山邊 じゃあ私、(庄司)芽生のを言います。
庄司 え~、なに?
山邊 芽生は昔、すごい人見知りだったんですよ。話しかけてもそっけなくて。あまり人とふざけたりもしなかったんですけど、いつ頃からかそれが吹っ切れたのかあまり人見知りしなくなりましたね。芽生自身からおちゃらけてくることもあるし。
中江 あか抜けた?
庄司 元々はそうだったんですよ、はっちゃけるのも好きだし。なんですけど、ちょっと心を開くの遅いがタイプで。
新井 時間かかりましたよ~。
──どれぐらい時間かかったんですか?
中江 やっと最近ですよ、9年かけてようやく。
庄司 それは言いすぎだよ~。
中江 それは言いすぎですね(笑)。でも、5周年とか6周年迎えたぐらいですよ。
山邊 それでも十分遅いな~(笑)。
中江 でも、芽生が全てを出してきたのがそれぐらいでした。やっと出たじゃん芽生、みたいな(笑)。だから嬉しかったですよ。
──他の3人はどうですか?
新井 ベエさん(山邊)は最初はすごくクールで。
山邊 やめてよ~、恥ずかしい(苦笑)。でも、たしかに可愛い服とか絶対に着なかったです。
新井 そう。
中江 革ジャンとか着てるイメージ。
山邊 ピンクとか絶対に着なかったです。
新井 だけど今は可愛い系も着てます。
──ピンクも……。
山邊 着ますね(笑)。
新井 あと、すごく物事をはっきり言ってました。今もはっきりは言うんですけど、言い方が柔らかくなりましたね。
庄司 丸くなりました。
山邊 いいことですよね。
──当時はなんでそんなに尖ってたんですか?
山邊 え~、なんでだろう。そういう大人に憧れてたんですかね。
──新井さんは変わった部分はありますか?
山邊 ひとみは根本的な部分はあまり変わってないんですけど、食の面では変わったかも。昔はあまり食に興味があるイメージがなくて、好きなもの、例えばサラダが好きだったらもうホントにサラダしか食べないっていう時期があったんですけど、今はなんでも食べますスタイルで、色んなものを、しかもいっぱい食べるんですよ。なのにこのスタイルを保ってる。
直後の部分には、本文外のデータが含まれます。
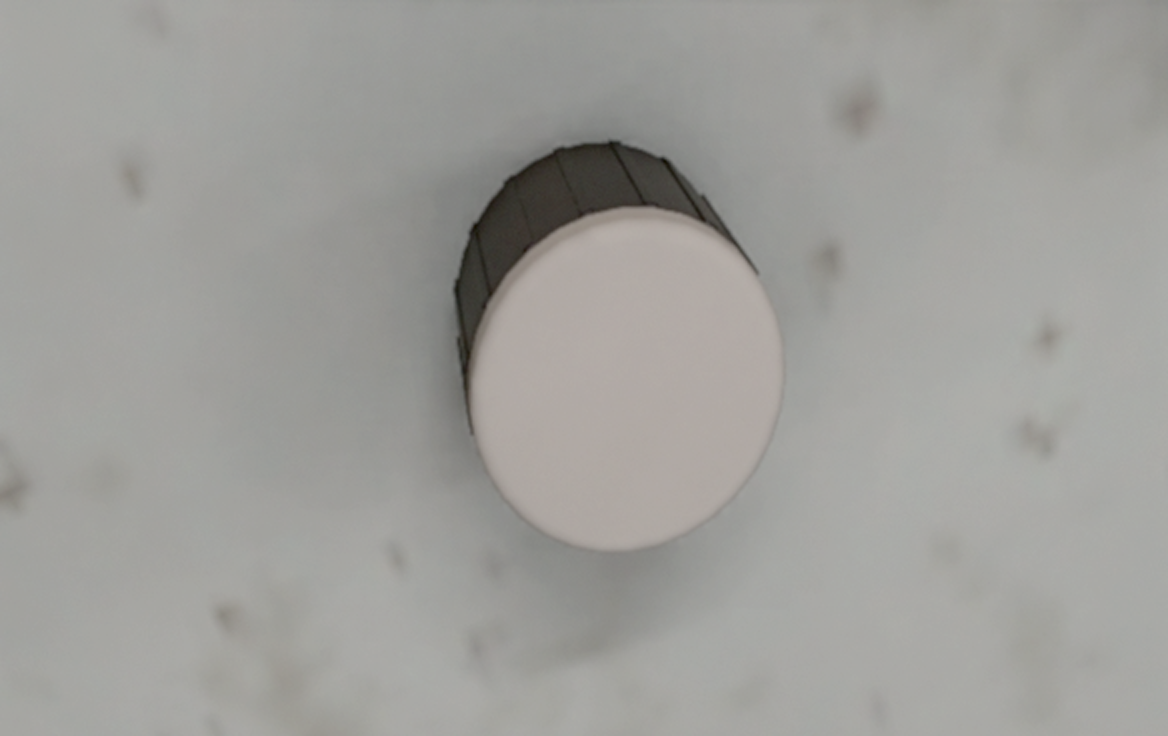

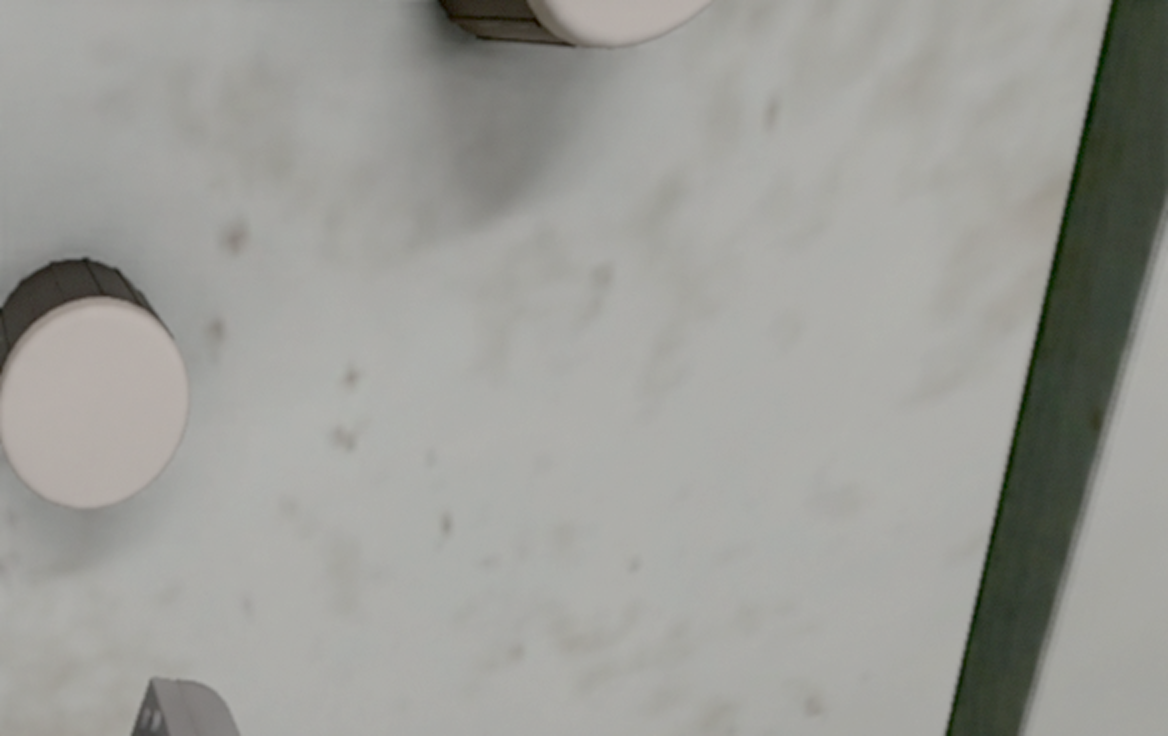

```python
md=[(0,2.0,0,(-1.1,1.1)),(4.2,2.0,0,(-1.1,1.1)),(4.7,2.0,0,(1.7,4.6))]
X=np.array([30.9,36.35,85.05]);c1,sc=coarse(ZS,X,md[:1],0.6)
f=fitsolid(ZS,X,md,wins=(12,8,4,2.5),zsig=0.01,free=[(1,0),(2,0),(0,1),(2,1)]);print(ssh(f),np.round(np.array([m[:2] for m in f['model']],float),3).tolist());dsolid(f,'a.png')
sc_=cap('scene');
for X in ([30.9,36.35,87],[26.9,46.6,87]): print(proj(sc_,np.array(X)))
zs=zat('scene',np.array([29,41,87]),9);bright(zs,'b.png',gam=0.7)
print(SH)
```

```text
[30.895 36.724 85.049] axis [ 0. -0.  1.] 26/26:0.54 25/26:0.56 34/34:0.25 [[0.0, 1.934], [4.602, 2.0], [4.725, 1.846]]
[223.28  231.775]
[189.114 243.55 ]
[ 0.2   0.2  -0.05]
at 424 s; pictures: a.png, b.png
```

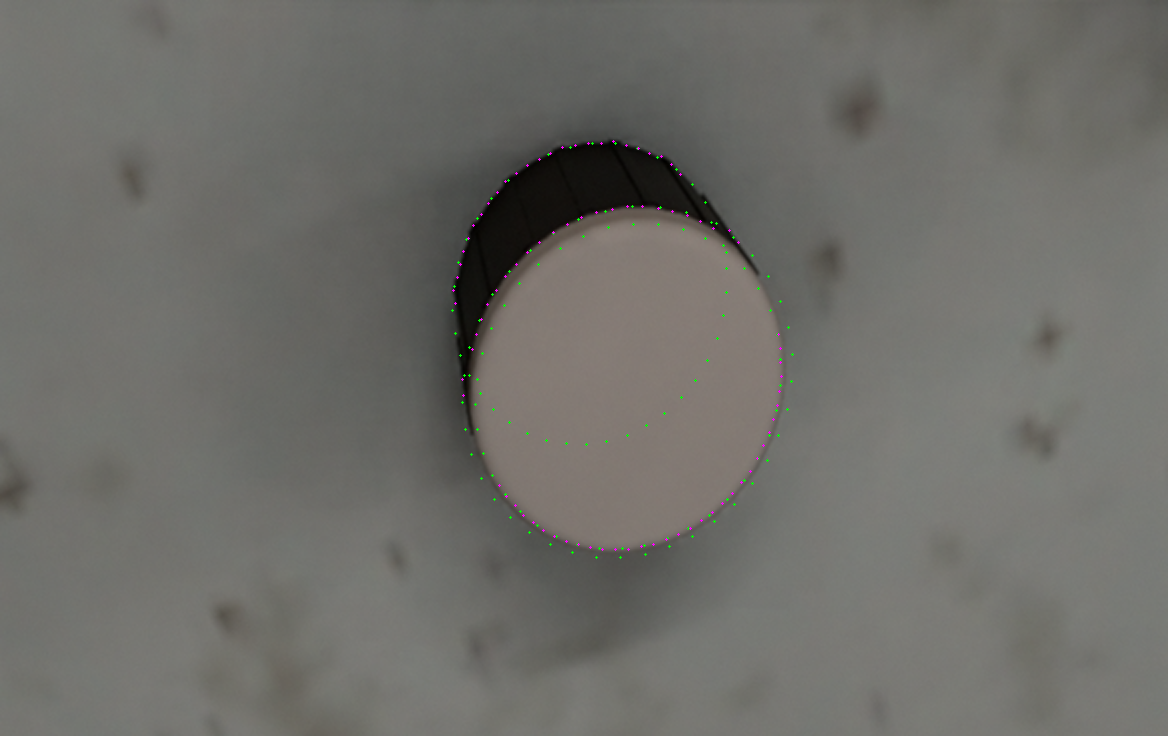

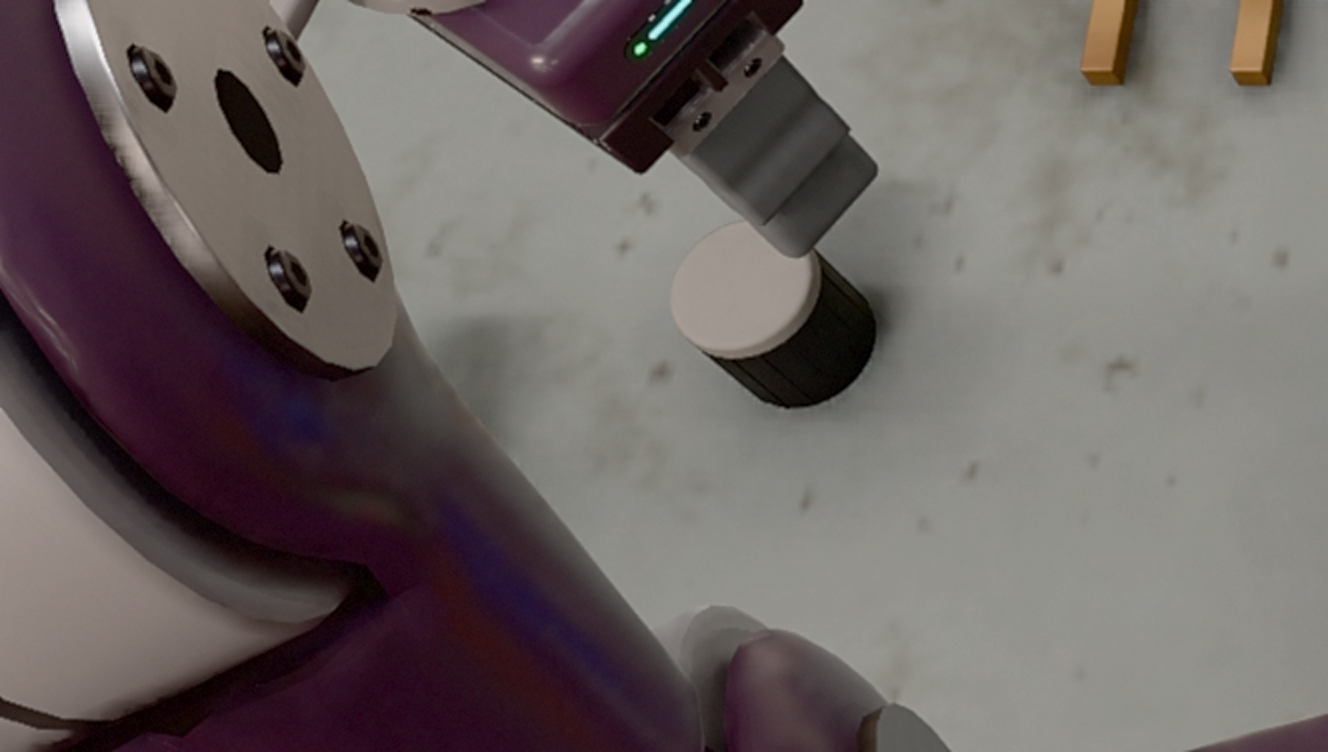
中江 健康にも気を使っているので、身体にこれがいいとかいろいろ調べてそれを食べるのは意識高いなって思いますし。
──なぜ変わったんですか?
新井 なぜだろう。でも、入った頃はサラダがすごく好きで、たしかにサラダをよく食べてた記憶はあります。でも、東京に来てから、韓国料理とかいろんな国の料理があるのを知って、それに触れたからっていうのは大きいと思います。あとはスーパーフード。キヌアとかチアシードとか、海外のモデルさんたちが食べてるものが日本に上陸して、美容にすごく興味を持って。じゃあ、ビタミンCは何から摂れるんだろう、とか自分で調べたりして、それからですね。
中江 自分で興味を持ったことを追求するのがすごいなって。
新井 でも、「食」って終わりが見えないので……。
中江 終わりが見えないほうがいいじゃん。ずっと追い続けられるから。
──たしかに。中江さんはどうですか?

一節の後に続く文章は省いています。